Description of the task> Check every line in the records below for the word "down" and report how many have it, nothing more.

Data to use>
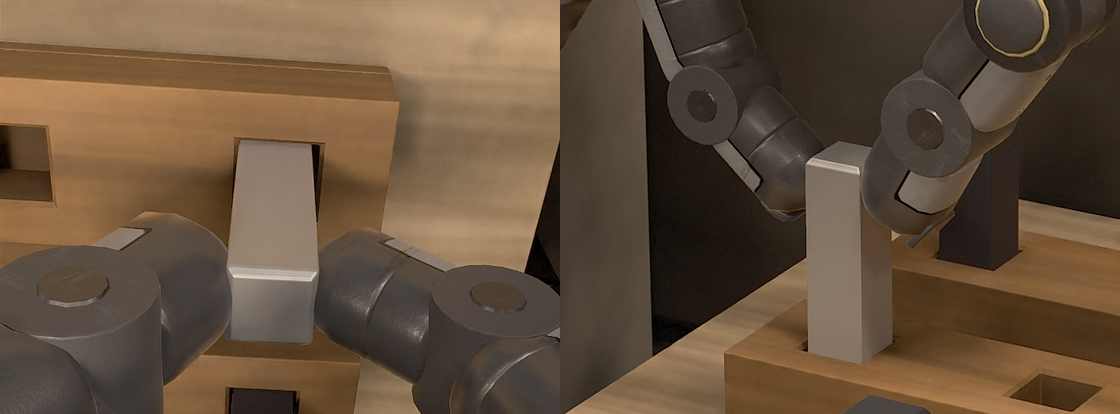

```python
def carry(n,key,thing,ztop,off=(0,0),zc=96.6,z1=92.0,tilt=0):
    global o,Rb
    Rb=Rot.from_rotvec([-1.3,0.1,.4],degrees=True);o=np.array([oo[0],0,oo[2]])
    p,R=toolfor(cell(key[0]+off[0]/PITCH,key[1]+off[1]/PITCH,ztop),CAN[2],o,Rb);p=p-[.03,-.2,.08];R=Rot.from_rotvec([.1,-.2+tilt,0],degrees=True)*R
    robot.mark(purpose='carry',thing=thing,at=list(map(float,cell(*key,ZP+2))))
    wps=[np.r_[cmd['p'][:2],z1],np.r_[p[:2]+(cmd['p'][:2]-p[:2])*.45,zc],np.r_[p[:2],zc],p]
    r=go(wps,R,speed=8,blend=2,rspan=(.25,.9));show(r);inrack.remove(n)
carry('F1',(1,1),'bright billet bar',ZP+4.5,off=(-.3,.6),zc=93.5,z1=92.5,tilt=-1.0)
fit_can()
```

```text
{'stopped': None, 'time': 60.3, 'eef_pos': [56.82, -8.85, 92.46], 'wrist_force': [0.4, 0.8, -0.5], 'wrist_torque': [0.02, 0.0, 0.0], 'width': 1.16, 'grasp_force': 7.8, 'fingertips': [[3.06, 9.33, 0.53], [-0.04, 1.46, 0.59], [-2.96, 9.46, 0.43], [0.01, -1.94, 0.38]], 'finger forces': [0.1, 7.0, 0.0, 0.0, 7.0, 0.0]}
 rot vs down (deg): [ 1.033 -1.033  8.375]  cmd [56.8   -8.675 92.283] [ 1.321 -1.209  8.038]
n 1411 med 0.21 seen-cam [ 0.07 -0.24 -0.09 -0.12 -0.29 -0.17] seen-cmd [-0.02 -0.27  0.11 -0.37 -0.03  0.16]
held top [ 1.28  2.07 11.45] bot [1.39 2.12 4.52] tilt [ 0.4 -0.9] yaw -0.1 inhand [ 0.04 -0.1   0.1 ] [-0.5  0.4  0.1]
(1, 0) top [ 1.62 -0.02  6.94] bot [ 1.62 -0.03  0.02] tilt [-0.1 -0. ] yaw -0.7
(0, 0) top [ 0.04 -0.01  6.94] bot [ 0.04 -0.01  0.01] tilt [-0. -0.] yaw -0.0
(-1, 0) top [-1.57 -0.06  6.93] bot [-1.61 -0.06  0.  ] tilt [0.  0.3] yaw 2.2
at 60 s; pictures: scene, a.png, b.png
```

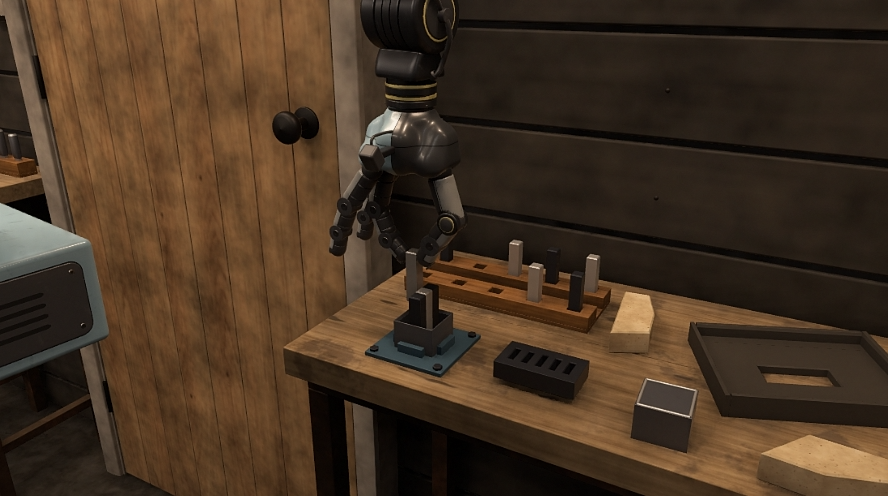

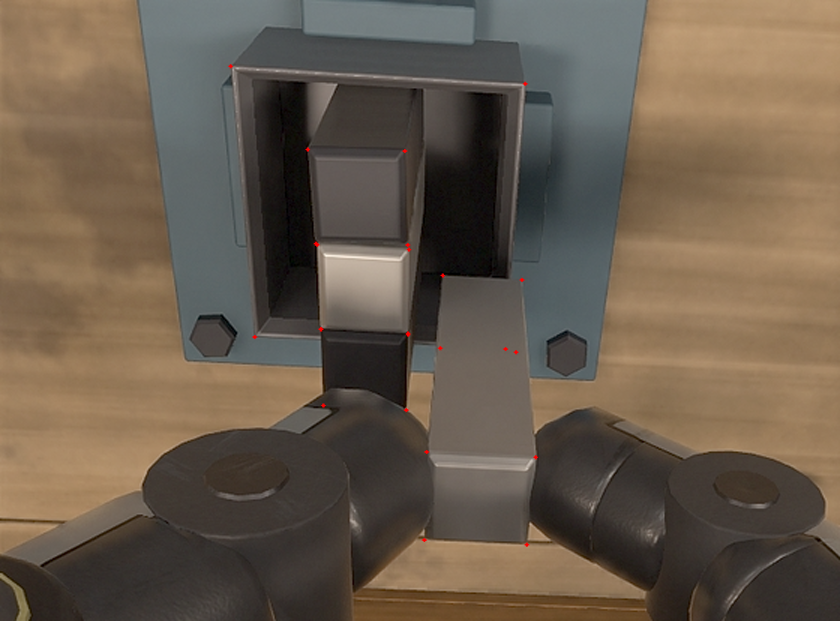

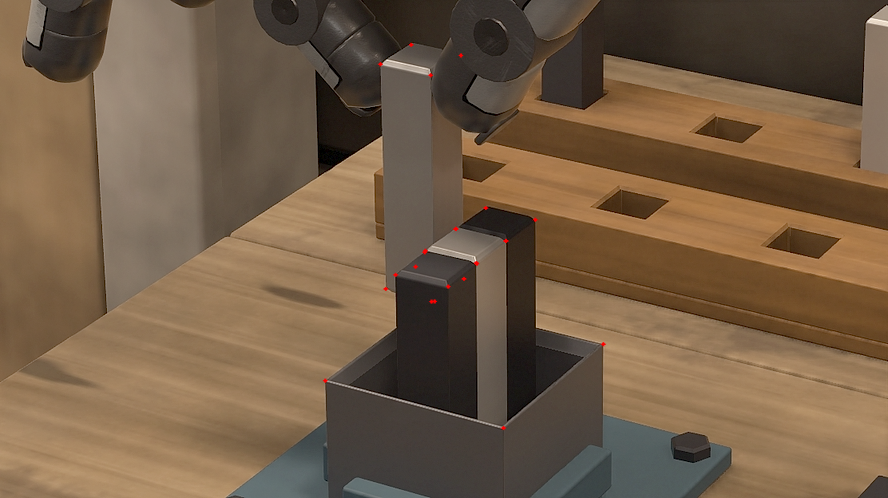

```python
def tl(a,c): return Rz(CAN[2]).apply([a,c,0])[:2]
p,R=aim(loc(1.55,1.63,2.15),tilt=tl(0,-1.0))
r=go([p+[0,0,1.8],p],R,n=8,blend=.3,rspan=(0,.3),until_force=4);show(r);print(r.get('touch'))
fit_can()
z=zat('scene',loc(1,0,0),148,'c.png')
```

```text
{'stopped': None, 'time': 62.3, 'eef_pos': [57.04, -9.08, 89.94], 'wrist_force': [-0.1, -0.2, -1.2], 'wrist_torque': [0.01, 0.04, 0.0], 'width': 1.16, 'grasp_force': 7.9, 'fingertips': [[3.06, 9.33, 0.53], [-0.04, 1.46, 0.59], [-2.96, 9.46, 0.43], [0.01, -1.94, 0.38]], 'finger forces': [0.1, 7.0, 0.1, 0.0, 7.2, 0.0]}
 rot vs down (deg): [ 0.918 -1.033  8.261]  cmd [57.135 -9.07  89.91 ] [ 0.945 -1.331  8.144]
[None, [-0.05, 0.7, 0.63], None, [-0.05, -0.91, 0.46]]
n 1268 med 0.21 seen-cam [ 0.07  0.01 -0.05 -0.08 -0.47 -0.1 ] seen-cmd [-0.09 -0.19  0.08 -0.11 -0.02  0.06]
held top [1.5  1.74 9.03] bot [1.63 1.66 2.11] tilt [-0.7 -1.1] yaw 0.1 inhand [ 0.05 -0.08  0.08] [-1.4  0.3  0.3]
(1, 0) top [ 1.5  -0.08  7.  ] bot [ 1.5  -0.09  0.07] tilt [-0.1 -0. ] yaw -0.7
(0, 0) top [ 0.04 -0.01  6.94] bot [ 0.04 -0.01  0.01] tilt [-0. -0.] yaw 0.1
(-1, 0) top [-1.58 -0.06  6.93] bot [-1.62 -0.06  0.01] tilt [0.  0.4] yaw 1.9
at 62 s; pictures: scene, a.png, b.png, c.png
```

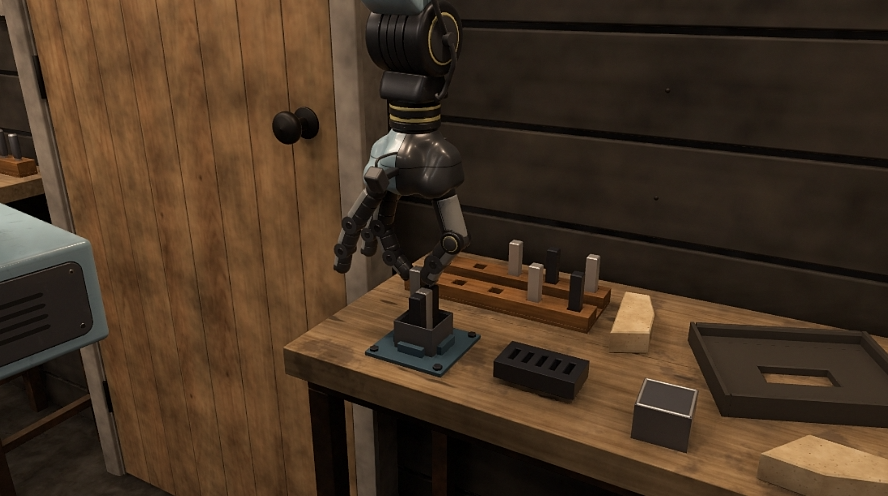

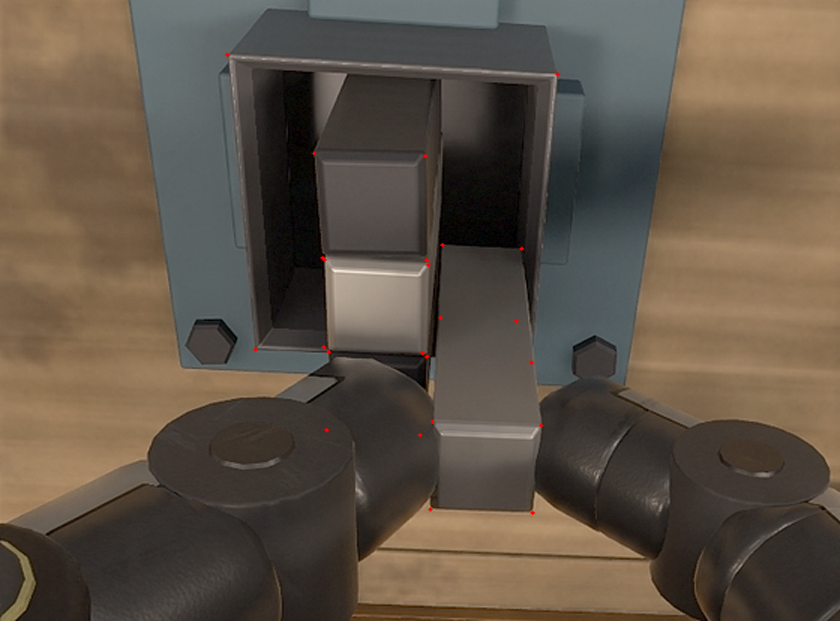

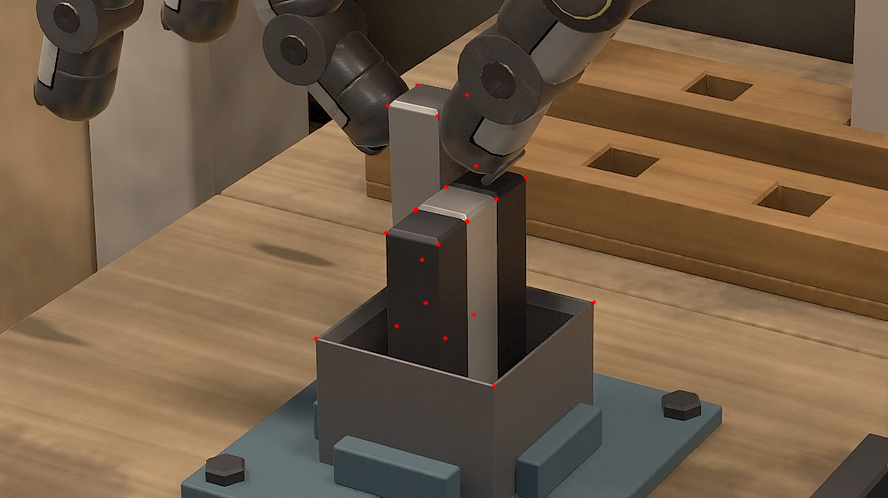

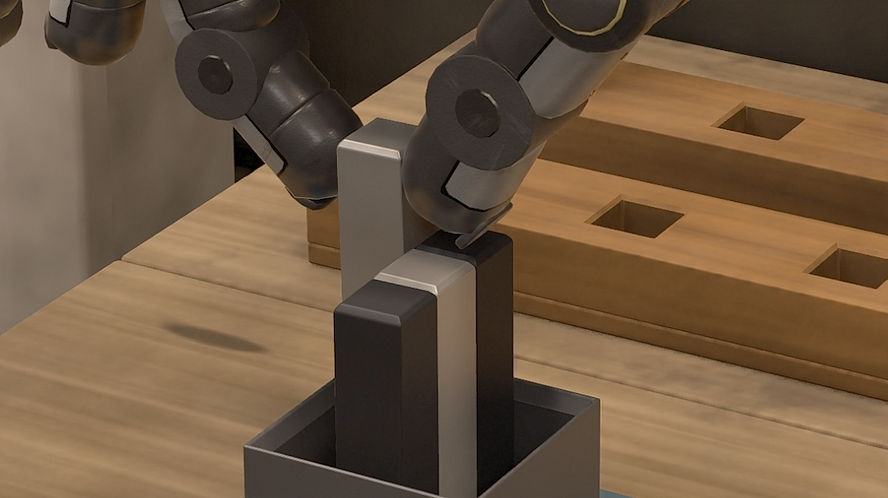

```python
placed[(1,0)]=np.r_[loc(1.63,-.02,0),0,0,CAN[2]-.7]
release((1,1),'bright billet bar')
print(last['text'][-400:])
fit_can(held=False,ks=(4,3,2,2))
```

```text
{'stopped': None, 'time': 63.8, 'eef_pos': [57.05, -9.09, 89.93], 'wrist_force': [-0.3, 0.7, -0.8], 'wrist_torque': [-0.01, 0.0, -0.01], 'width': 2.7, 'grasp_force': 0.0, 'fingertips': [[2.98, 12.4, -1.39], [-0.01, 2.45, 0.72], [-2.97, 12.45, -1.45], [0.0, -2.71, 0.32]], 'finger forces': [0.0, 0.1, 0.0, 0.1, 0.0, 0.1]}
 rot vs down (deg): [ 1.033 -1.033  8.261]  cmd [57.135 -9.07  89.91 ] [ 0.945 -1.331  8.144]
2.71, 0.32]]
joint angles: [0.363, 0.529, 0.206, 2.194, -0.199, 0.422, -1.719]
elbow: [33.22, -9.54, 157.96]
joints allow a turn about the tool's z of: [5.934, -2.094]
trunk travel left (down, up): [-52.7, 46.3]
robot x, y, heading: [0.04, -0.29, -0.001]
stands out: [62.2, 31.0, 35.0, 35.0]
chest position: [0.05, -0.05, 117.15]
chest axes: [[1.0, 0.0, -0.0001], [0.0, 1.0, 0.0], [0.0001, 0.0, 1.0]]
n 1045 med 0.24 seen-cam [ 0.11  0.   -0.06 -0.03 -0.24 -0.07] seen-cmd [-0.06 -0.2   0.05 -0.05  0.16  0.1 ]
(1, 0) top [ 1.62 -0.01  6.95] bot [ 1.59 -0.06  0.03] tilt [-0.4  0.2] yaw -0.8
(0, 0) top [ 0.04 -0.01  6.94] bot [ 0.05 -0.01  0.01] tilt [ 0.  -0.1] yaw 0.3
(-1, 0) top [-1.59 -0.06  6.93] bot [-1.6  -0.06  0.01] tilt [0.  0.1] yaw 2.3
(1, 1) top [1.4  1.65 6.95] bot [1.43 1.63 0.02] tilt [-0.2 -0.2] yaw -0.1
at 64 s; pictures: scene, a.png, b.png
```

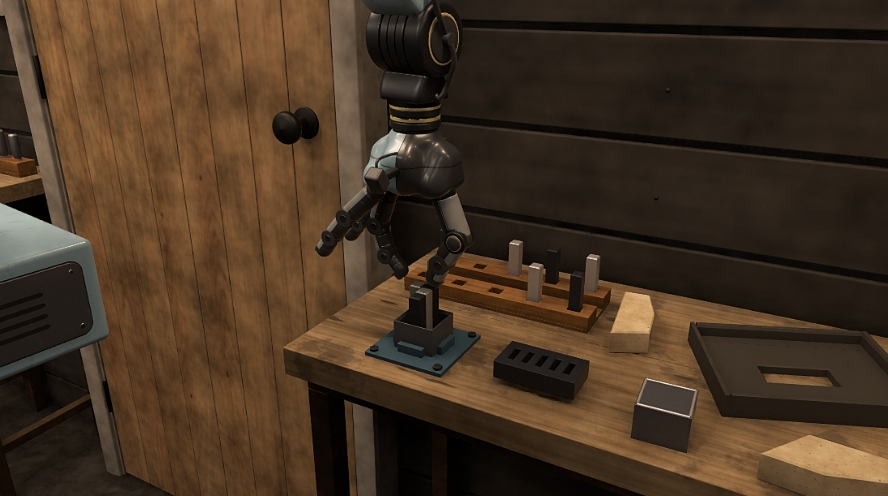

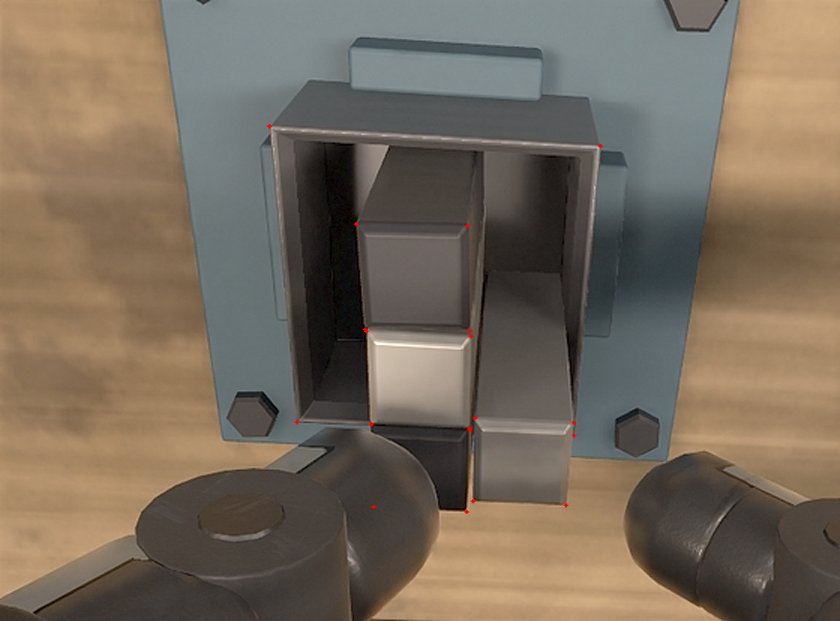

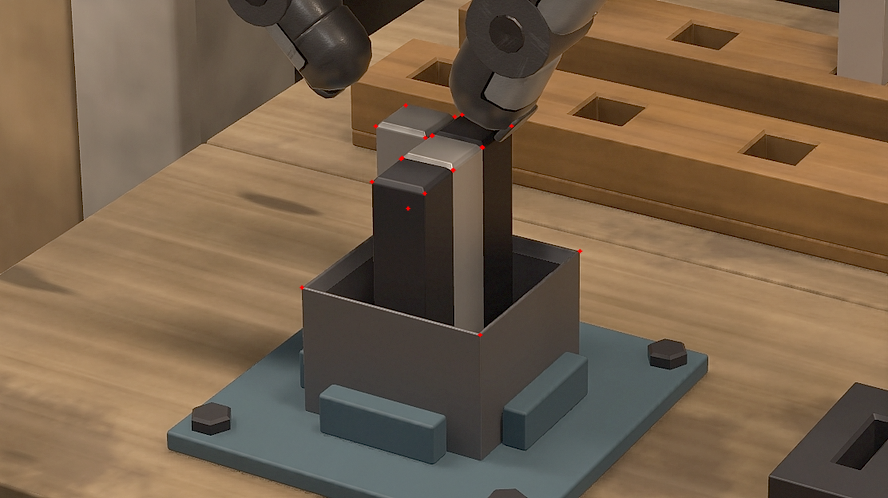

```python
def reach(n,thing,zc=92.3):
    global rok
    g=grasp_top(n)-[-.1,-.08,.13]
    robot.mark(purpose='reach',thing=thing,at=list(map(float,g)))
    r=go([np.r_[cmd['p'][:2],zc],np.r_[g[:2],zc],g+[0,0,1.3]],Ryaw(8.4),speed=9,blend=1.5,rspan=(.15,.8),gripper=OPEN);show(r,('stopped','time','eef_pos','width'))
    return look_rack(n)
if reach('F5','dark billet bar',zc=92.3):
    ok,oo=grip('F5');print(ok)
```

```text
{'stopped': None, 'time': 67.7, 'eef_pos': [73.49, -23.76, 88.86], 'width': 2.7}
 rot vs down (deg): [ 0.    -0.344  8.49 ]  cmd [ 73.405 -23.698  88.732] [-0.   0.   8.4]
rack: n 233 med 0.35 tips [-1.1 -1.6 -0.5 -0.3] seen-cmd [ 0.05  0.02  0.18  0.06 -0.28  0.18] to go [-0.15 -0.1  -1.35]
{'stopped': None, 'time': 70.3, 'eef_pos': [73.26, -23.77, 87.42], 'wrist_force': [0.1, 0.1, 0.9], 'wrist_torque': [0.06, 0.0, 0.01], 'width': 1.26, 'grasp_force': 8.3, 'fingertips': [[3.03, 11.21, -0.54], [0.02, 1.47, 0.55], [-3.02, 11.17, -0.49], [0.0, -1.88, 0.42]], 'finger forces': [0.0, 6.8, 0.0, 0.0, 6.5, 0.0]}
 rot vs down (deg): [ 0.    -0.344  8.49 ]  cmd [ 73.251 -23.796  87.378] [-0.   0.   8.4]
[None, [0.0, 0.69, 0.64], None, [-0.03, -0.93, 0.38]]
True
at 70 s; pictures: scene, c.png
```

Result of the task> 6